Albie smiled. “Yes, she likes him, too.”

“You certainly notice a lot.” I thought about what Deirdre had said about her, how she’d grown up in boarding schools and had no real family. Although I had a family it didn’t always feel that way. Since I’d come to Heart Lake my parents had seemed like distant strangers. My father, I think, was shy of the manners and clothes I’d acquired here; my mother, who I’d thought would be pleased that I was moving up in society, seemed disappointed I hadn’t made any friends other than Lucy and Deirdre. It occurred to me that Albie and I had something in common. She was the kind of girl I should be reaching out to, the way that Lucy had reached out to me back in ninth grade.

“I bet you know a lot of stuff about the girls here,” I said. I only meant to draw her out, but I saw right away that she’d taken it the wrong way.

“Yes,” she said, “but I’m not telling
you.”
She practically spat the last word.

“Hey.” I moved a step forward, “I didn’t mean …”

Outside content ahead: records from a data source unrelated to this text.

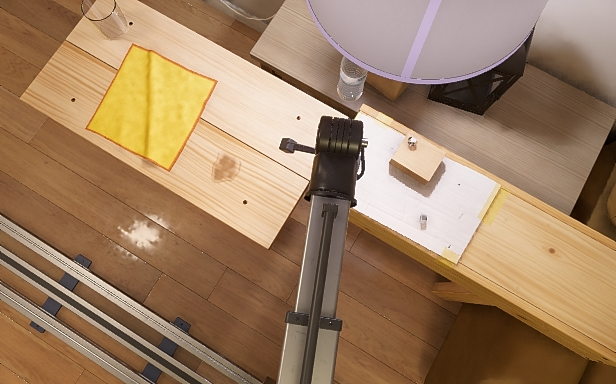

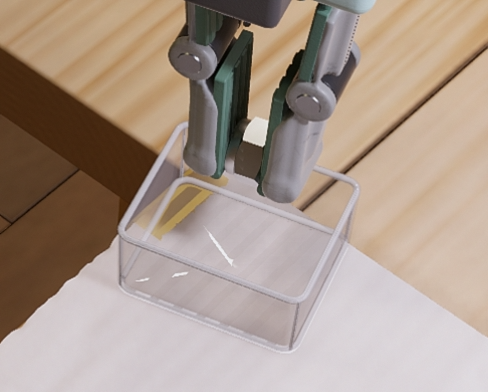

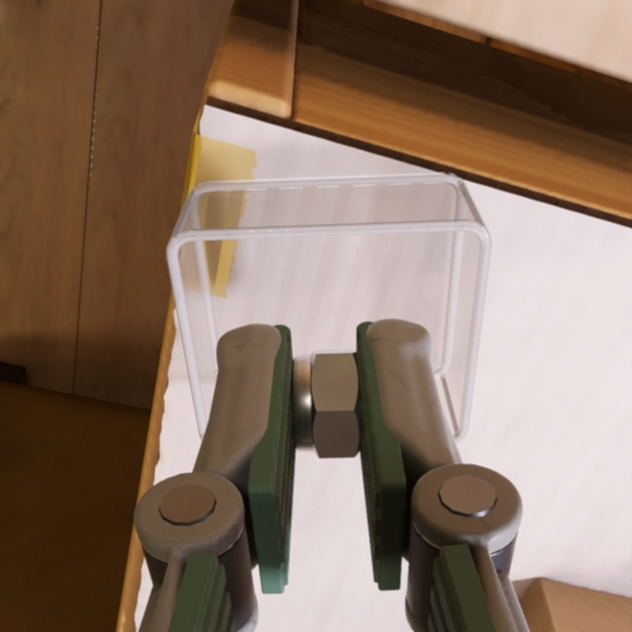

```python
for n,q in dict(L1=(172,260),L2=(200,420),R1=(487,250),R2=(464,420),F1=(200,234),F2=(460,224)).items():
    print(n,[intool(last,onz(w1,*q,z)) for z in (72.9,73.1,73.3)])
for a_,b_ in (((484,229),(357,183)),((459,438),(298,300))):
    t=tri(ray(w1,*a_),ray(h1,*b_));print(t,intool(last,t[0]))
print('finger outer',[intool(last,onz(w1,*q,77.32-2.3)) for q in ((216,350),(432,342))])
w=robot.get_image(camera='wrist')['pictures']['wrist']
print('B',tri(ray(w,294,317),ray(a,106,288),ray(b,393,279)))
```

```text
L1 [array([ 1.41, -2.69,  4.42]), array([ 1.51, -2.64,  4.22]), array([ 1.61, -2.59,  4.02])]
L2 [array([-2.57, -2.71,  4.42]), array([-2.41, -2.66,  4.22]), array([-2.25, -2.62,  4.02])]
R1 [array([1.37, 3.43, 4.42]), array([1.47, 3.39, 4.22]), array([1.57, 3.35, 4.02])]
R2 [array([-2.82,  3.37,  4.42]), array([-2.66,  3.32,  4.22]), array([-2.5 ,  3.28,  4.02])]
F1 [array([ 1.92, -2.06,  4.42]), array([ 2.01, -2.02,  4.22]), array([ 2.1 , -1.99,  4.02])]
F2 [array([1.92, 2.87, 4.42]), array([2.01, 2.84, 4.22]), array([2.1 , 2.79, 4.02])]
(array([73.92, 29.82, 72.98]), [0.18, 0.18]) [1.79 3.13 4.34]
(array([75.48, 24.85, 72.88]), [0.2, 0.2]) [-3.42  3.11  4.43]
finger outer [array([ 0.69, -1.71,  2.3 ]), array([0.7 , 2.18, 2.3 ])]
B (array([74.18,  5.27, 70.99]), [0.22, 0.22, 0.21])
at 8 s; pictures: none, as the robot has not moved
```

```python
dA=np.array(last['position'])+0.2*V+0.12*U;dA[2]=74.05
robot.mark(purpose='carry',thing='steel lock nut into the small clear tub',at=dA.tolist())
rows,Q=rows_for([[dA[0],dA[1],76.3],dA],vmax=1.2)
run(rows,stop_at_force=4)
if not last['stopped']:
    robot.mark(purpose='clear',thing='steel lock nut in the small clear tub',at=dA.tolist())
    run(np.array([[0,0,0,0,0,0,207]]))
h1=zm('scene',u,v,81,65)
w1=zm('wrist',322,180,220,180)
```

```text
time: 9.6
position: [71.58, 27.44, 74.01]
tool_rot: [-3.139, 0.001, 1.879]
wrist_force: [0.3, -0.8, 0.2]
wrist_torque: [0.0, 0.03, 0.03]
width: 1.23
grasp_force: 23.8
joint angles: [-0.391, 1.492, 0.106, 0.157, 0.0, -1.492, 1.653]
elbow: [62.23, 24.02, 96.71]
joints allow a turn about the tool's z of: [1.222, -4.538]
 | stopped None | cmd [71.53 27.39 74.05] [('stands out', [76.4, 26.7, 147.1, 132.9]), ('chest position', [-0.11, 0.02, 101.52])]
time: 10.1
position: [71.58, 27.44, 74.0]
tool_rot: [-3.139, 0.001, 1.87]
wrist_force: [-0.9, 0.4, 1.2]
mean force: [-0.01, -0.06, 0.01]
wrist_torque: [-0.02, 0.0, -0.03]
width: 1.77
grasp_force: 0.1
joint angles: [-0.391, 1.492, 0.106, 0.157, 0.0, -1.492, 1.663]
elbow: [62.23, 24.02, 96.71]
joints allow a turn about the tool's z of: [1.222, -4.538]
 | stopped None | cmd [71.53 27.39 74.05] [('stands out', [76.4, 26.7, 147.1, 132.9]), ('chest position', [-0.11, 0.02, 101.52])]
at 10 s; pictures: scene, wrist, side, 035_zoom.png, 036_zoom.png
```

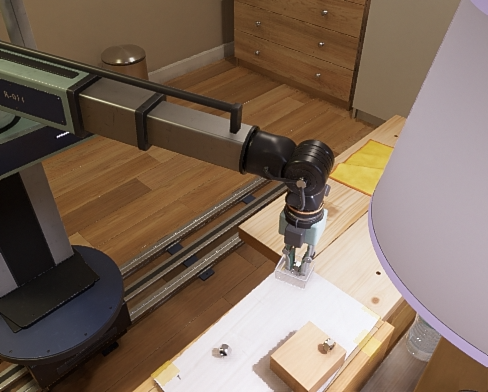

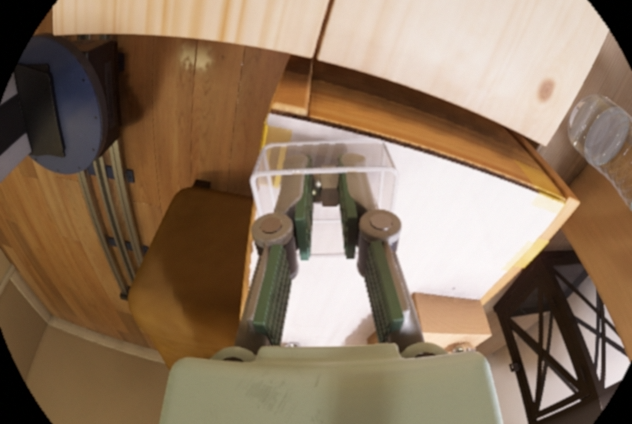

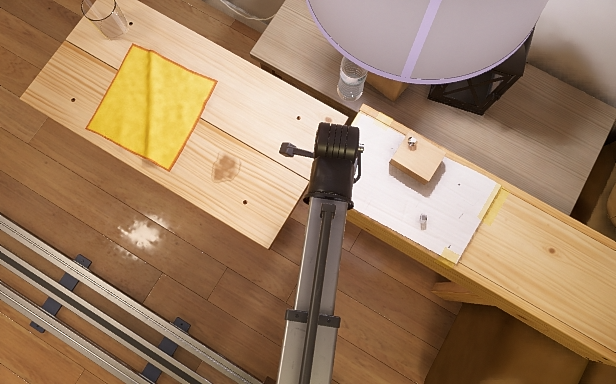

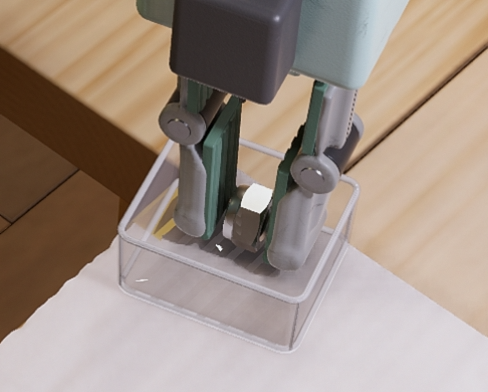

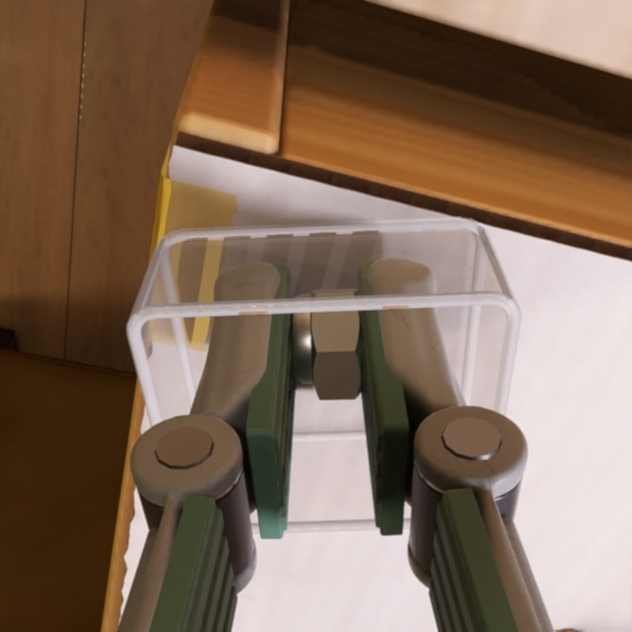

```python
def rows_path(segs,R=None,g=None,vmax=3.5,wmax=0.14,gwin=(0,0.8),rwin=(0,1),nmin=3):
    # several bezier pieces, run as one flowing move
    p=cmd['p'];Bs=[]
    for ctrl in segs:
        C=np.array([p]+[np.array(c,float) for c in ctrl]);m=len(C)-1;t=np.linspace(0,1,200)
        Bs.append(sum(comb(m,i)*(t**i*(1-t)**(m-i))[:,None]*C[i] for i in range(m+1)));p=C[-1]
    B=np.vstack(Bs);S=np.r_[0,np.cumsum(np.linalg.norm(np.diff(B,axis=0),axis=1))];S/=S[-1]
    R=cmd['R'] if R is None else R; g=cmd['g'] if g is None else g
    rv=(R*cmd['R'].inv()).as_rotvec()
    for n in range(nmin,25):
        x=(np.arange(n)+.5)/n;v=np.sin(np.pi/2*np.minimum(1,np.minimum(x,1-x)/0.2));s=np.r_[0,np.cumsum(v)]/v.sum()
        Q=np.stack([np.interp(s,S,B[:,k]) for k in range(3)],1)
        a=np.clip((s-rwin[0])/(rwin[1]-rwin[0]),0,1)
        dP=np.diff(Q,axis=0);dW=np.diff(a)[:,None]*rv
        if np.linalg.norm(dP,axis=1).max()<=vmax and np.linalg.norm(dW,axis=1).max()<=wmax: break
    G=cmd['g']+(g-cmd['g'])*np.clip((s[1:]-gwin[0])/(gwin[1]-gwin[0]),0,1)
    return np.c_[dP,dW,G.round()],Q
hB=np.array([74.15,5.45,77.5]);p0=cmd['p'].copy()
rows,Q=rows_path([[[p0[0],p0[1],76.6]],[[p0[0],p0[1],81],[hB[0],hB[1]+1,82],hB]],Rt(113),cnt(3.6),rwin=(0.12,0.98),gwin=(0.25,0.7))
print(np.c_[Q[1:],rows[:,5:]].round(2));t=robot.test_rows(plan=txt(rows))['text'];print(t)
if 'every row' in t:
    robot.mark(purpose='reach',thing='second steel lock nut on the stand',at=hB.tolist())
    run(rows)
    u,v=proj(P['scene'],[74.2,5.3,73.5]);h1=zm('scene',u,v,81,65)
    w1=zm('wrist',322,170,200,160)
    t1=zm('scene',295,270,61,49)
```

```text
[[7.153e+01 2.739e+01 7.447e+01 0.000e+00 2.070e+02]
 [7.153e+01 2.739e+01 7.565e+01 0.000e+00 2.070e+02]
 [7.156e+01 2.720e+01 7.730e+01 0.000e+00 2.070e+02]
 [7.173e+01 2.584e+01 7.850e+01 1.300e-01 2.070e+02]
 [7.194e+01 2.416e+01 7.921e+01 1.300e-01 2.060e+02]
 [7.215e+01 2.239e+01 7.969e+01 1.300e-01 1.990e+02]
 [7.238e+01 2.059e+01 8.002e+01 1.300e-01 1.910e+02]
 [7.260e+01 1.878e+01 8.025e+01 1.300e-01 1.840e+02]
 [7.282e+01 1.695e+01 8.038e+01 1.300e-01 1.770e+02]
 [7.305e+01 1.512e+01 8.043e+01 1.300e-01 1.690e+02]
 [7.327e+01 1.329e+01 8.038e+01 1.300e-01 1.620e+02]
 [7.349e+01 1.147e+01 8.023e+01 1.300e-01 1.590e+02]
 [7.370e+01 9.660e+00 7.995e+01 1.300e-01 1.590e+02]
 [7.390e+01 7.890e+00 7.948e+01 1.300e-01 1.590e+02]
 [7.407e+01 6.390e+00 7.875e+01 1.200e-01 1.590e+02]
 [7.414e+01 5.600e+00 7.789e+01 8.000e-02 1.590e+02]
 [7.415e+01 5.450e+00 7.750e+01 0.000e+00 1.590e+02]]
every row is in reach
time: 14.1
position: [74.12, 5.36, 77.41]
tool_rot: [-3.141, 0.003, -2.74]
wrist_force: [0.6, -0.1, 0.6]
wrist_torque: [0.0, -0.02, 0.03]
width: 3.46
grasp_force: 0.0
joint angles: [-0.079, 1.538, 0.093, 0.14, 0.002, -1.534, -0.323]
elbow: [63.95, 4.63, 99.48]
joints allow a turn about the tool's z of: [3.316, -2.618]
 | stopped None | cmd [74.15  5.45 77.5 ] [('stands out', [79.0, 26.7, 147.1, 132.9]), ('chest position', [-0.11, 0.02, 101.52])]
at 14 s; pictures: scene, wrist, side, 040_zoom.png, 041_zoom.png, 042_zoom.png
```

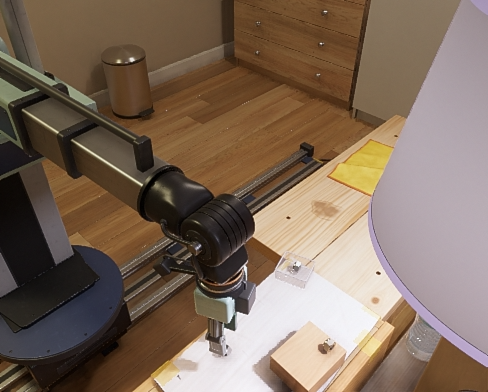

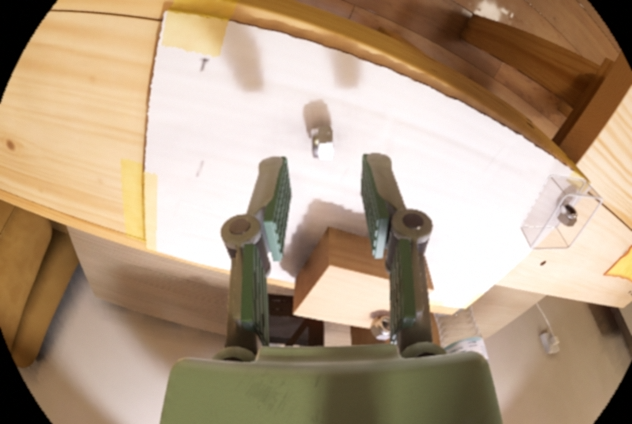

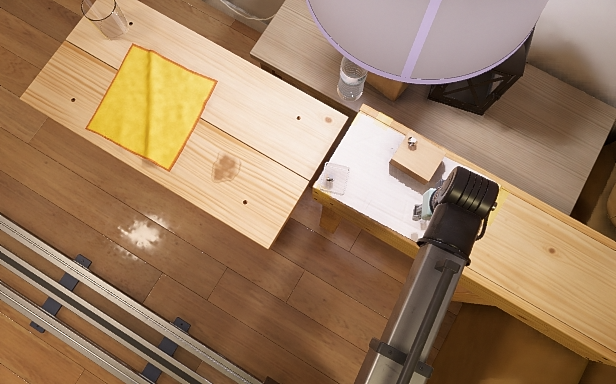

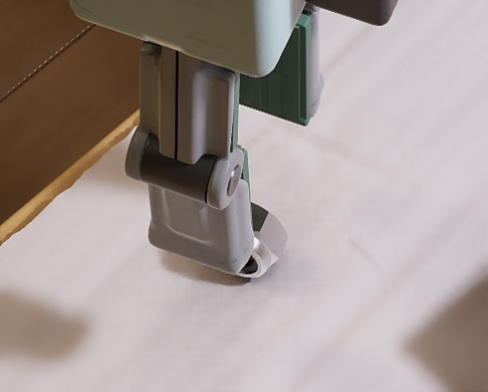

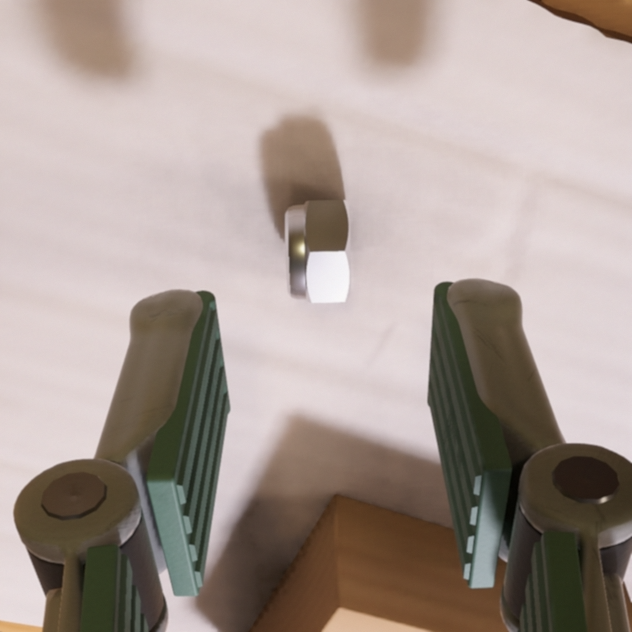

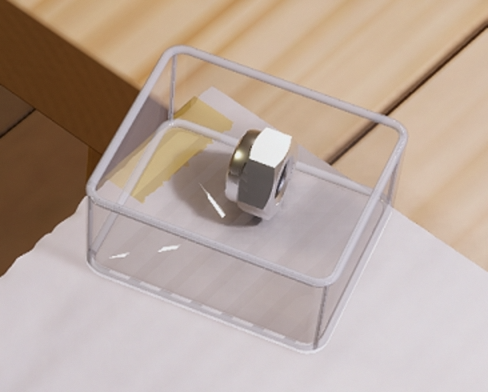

I heard a crack behind me and turned back to the lake. For a moment I thought I saw a hole in the ice, but then the clouds moved and I saw it was only a shadow. When I looked back Albie was gone. She’d disappeared as quickly as the
shadow that I had seen on the night of the solstice, and I wondered if it could have been Albie then. But the girl was only eleven or twelve. Surely she wasn’t running around the campus alone at night.

I made my way back to the dorm, sticking to the paths this time. When I got back to the room I found Deirdre and Lucy sharing a pot of tea and trying on skates.

“Hey, Jane,” Lucy said as I came in. “What do you know, my old skates fit Deirdre, too.”

A
S THE ICE THICKENED THE SOUNDS IT MADE CHANGED,
from a nervous skittering to a low-pitched moan I could hear even in my room. I listened to it, alone, on the nights Deirdre and Matt and Lucy and Ward went skating on the lake. It sounded to me like a woman keening and for some reason it made me think of India Crevecoeur and the daughter she had lost. I knew by then that it had been only the one daughter—Iris, for whom my scholarship had been named—who died in the influenza epidemic, but still the groans and wails the lake made could have been the sound of a legion of mothers grieving for a legion of daughters.

Deirdre was only interested in using the skates at night, so I was free to take them during the day. I felt squeamish sliding my feet into them, the way I felt putting on bowling shoes or stepping into the thick cotton swimsuits issued by the school. I’d never minded when I knew Lucy had worn them first. Now, though, I could feel how Deirdre’s wide ankles had stretched out the uppers and I imagined the rough leather liner was darker with her sweat. I wore heavy socks again and pulled the laces so tight I broke two pairs and had to knot them together again.